Police originally wanted neutral venues for all 92 remaining games but the plan was opposed by the clubs — particularly those trying to avoid relegation.
The league plans to resume on June 17 after a 100-day shutdown to contain the coronavirus pandemic, pending final approval from government, which is trying to prevent a second spike in cases.
Police don’t object to the games on that Wednesday night being played at Manchester City and Aston Villa.
But police want the derby between Everton and Liverpool to be played away from Merseyside a few days later. The game was originally scheduled at Goodison Park. Liverpool, which leads by 25 points with nine games remaining, could clinch the title by beating Everton if second-placed City loses to Arsenal on June 17.
If the 30-year title drought doesn’t end that day, police want Liverpool’s next game, against Crystal Palace, to be played away from Anfield.
Greater Manchester Police have already determined Liverpool’s third game back against Manchester City should be staged away from Etihad Stadium.
Liverpool’s fourth game back is against Aston Villa, currently scheduled at Anfield.
The same Manchester force wants City’s game against Newcastle and Manchester United’s home game against Sheffield United played outside of the northwest location.
Police in Newcastle also don’t want the home game against Liverpool to be played at St. James’ Park on the final day of the season, which could be July 26.
Mark Roberts, the head of football policing in England, said the plans will remain under review but are based on public health demands.
“We have reached a consensus that balances the needs of football, while also minimizing the demand on policing,” said Roberts, the football policing lead at the National Police Chiefs’ Council. “The views and agreement of forces which host Premier League clubs have been sought and where there were concerns, the Premier League has been supportive in providing flexibility in arranging alternative venues where requested.”
One obvious neutral venue is Wembley Stadium in north London which is not the home of any club side.
“This plan will be kept continually under review to ensure public health and safety and a key part of this is for supporters to continue to respect the social distancing guidelines, and not to attend or gather outside the stadiums,” Roberts said.
Even without a vaccine for COVID-19, fans could return to games next season, which is due to begin in September.
“There is optimism at the Premier League and at clubs that we will see fans back in the stadiums next season,” Premier League chief executive Richard Masters told Sky Sports TV, “and it may happen on a phased basis.”
Only 200 of the 380 Premier League games each season are contracted to be broadcast live in Britain, but all remaining fixtures will be aired live because fans will not be allowed in stadiums.
The reshaped English season is set to end with the FA Cup final on Aug. 1.

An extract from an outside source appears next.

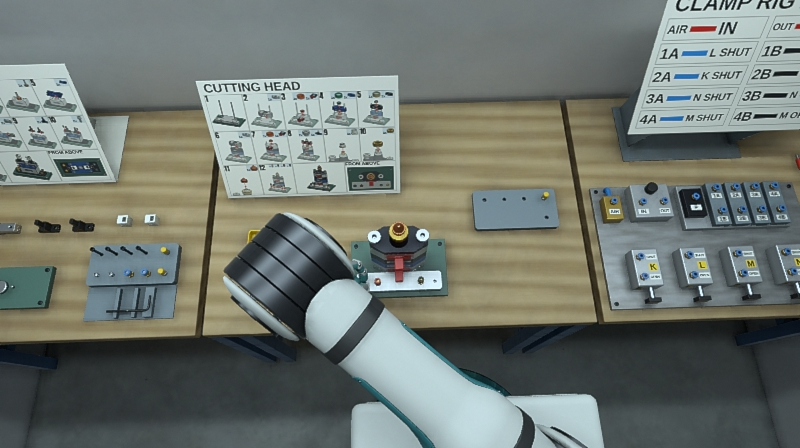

The Football Association on Friday announced its competition will provisionally resume with the quarterfinals on the weekend of June 27-28. The semifinals are now scheduled for July 18-19.

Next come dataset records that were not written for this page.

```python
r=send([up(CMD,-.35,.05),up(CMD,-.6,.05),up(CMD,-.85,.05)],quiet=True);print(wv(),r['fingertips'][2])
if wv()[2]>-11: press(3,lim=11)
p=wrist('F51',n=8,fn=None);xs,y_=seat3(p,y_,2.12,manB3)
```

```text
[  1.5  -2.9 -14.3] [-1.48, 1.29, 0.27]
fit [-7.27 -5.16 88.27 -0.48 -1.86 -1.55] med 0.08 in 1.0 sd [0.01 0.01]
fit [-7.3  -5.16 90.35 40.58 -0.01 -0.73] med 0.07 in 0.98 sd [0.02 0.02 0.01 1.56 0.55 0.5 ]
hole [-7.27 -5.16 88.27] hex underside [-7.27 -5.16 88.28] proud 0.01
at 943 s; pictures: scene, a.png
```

“This has been a difficult period for many people and, while this is a positive step, the restart date is dependent on all safety measures being met,” FA chief executive Mark Bullingham said.
Though the COVID-19 deaths per day have fallen in Britain since early April, another 377 were still reported on Thursday, bringing the known death toll in all settings including hospitals and care homes to 37,837.